Michael and I have moved into our new apartment and we absolutely love it. One of the things that I love the most is that there is a separation of rooms, I can be sitting on the couch reading my book or watching TV and Michael can be playing his game or working in the “office”. Part of me feels like such a yuppie to say we have an “office”, but it has been a blessing. We are going to be here for at least 14 months maybe longer, but we are definitely going to start buckling down and looking at what it is going to take to buy a home.

I have very excited about what 2012 has in store for us, and because of that I have made resolutions on how I am going to live in 2012. This past year has been a whirlwind for Michael and I, especially for myself. We moved into to 2 new places, we got married, I changed jobs, Michael got a promotion, and we have learned to grow and struggle through financial strain, stress and the never ending on-call that his job requires. I feel that as a couple we have done very well and have grown together.

I also feel that 2011 was the healthiest emotionally and mentally that I have ever been. I know that I have taken care of myself in ways that I neglected when I was in college. I have learned that I need to strive to be the best for myself and to be the best wife that I can be to my husband. That means that I have had to learn to stop, slow down and realize that I can’t do everything myself. I have learned to lean on Michael in hard times, and have learned to allow him to be my rock and my protector. I hope that 2012 I can continue to grow, and strive to continue being a better wife for my husband.

I have made the regular resolution that I have going to start taking care of my physical health more. I started this resolution shortly before the Holiday season started, but I am planning to continue it even more. Over the summer because of the nature of my working schedule and just how I felt about myself I really neglected my body physically and I engrossed myself in poor eating, drinking and sleeping habits. Before my wedding I had dropped a significant amount of weight and I was taking care of myself, but shortly after that I just quit caring. Once I started the job at ACS I became determined that I was going to start treating my body better, because it is true what they say you only get one body. I know that in the future Michael and I are going to start a family so I want to be as healthy as I can be to start that process and be healthy for my future children so that I can be the best mother to them I can be. I have started eating so much healthier and have drastically reduced the amount of meat I consume, I now flatter myself a vegetarian but there are times that I still like a bite of some sort of meat. I have changed my diet to where I consume protein in other forms and I have really begun to eat more vegetables and fruits. This has been a lifestyle change for Michael as well, because I have started to cook more meals without meat.
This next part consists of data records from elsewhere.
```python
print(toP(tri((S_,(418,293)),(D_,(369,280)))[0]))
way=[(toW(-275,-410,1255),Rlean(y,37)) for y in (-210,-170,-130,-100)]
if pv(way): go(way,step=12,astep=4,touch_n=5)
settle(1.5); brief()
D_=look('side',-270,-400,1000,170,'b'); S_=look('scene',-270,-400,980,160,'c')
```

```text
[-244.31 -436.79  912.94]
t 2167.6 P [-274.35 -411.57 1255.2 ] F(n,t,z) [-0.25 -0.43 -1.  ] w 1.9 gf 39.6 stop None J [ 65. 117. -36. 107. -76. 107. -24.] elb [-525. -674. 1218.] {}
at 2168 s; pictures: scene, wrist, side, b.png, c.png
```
I do however still cook some meals where I just pick the meat out because Michael likes it.

I have also made a resolution to take care of our money and finances better. This year we are going to seriously start looking into buying a house and starting that process. Since I finally have a job with a decent salary that is not requiring me to spend half my pay check on gas, we have been able to save. We have agreed that this year we are going to put money in savings to spend on a house, and we have both decided that we are going to up our retirement because we know that is going to be something essential to us. We know that if we save know then in the future we will have less worry and grief.
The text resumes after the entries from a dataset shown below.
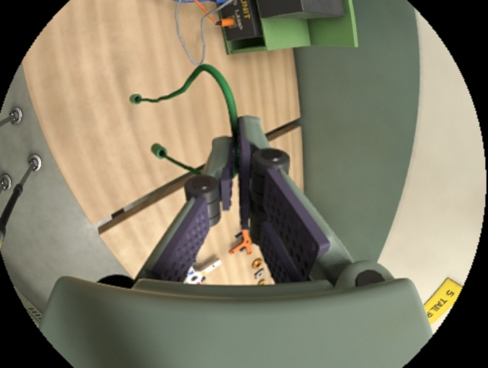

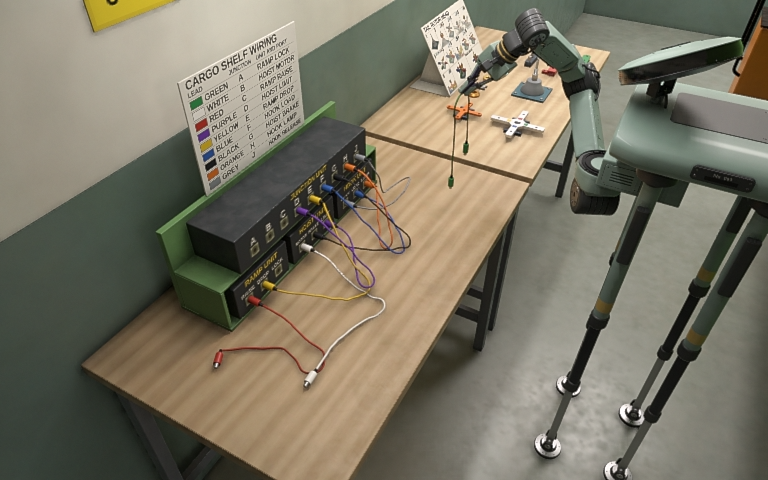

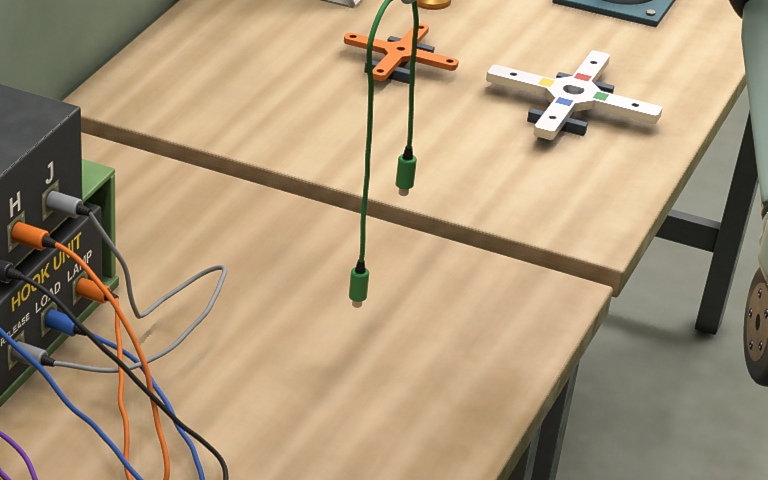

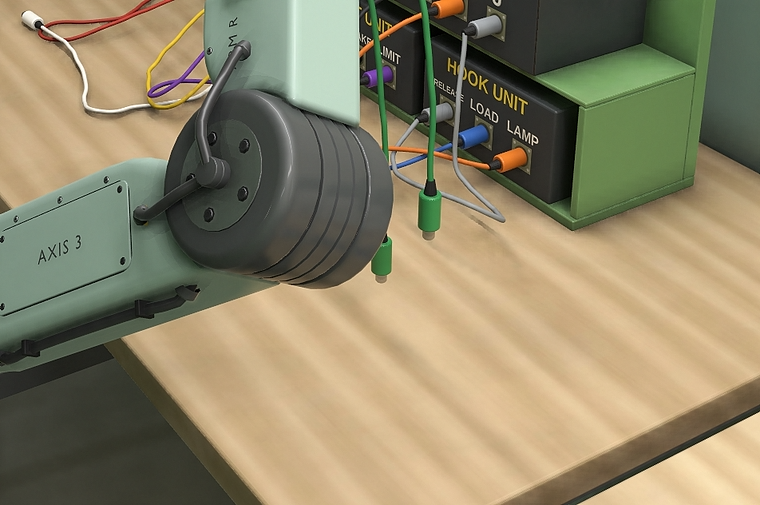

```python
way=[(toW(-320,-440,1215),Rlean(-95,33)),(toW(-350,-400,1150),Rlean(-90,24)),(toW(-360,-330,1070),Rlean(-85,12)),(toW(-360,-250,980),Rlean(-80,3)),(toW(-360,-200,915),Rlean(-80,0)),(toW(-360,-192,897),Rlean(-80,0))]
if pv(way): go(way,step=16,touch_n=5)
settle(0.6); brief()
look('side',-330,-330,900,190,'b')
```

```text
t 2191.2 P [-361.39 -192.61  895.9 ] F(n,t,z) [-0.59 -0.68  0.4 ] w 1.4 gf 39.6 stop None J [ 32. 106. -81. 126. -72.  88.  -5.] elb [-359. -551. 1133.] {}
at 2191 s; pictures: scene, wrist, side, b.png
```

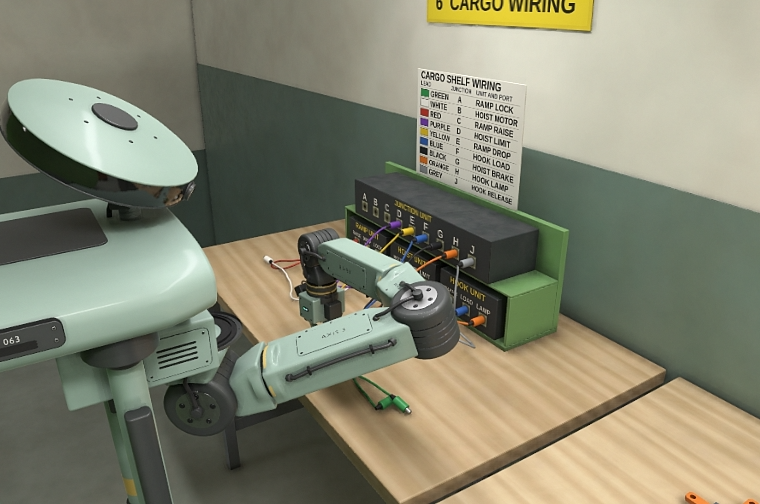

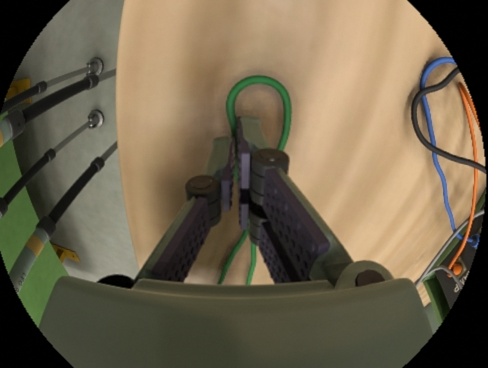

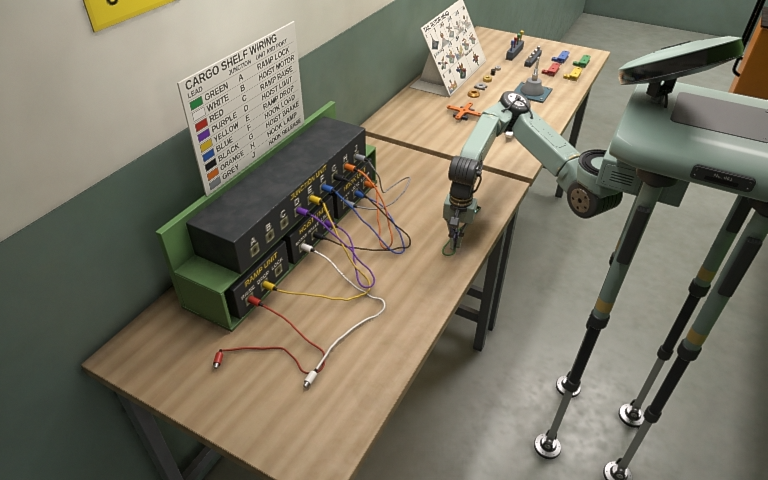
I am thrilled to see what 2012 holds for myself, my marriage, my job and for my family. I know that as this year passes we will grow, we will learn and we will have so much fun doing it. So here is to all Happy New Year and let us make 2012 the best year we have had so far.

1 comment:

  1. I loved your blog post today! Such good and encouraging words as we move into the new year! I especially loved hearing about your views of being a wife and partner to Michael. I can just see how much you love him through your words!